Sunday, October 12, 2014

New NaNo, new genre

For this year's NaNoWriMo (national novel writing month), I'm venturing into the place where no one I know in real life would ever expect to find me (and that's just how I want it): Historical Fiction.  Usually, I'm a dystopian and sci-fi kind of person to the extreme point where my characters aren't always recognizable as human beings with relatable emotions and abilities anymore: you know what I'm talking about.  While Tris and Katniss may be awesome, and sure, there are some ways you can tell they're human, who is actually in a situation that would be familiar to either of them?  (And conversely, is their situation ever familiar to you?)  I'm not saying anything against stories like that -I enjoyed those trilogies as much as the next person- but I wanted something more realistic, closer to home.

I hated history in every form -subject, class, the grades I get in history class- until I decided to set my story in the Vietnam War era.  Then I found myself researching the Vietnam War... on my own time.  The history isn't my favorite part of it, but I do love being able to put myself in the shoes of the daughter of a man who was drafted for the war.  While I'm 15 years old and obviously have never experienced my father being drafted for war like my main character, Emma, has, I can still put her in a realistic world and have her live a realistic life that honestly, most people can relate to.  They know what she's talking about.  She's going to school, trying to make friends, trying to fit into a new place, and even if you've never been the new kid, she still goes home every day and to sleep every night and she's not on a train to a capitol where she's going to shoot bows and arrows, and she isn't climbing abandoned ferris wheels and taking aptitude tests.  She's doing what you do.  And to me, that makes it so much easier to get into a novel and connect with characters.

I've always loved reading sci-fi and dystopian for the fast pace and crazy suspense and adventure, but if I had to pick favorites every single one that comes to mind is realistic or historical fiction.  Summer Hawk by Deborah Savage and Waiting For Normal by Leslie Connor come to mind.

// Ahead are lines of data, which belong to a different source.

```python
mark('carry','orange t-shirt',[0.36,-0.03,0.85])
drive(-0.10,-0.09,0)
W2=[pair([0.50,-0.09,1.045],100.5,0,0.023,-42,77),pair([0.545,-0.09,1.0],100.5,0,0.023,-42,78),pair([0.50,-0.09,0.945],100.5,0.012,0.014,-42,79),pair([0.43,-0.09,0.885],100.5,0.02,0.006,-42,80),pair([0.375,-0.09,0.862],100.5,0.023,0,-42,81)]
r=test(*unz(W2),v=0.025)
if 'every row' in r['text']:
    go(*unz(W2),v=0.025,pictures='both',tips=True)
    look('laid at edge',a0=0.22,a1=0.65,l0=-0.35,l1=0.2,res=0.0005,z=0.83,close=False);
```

I've never written in this genre before and I'm not sure how it will go, but I'm actually doing preplanning for this year's Nano (!), and I can already see how much more I have than when I was writing sci-fi and had a tendency to jump from one plot point to the next without developing my characters as human beings.  Last year, I was focusing on having my characters running away from a sinister government that wanted to experiment on them and throwing in some awkward romance scenes without bothering to ask what they were running from.  Why was the government sinister?  What happened that changed our world into theirs?  Why did a genetic mutation come about allowing them to be struck by lightning?  It couldn't just be random, that goes against everything dictated by biology.  And I didn't want to focus on the running, hiding, motion.  I wanted to zoom in on the small moments that come in a world that, while it may change to make sci-fi reality someday, isn't so alien yet.  Or even a time, like the 1960's, where the modern world was evolving but yet still simpler than today.

A time I and the readers can understand.  And that's why writing in a different genre is so important to me.  Because it isn't new, and different, not really, and I'm starting to get older and see that it isn't about being the first, or furthest ahead- for me at least, it's about creating what I know and making it beautiful.

Are you planning to participate in NaNoWriMo?  If so, what are your plans?  Plot?  Characters?  Genre? 

How do you want to make your readers feel?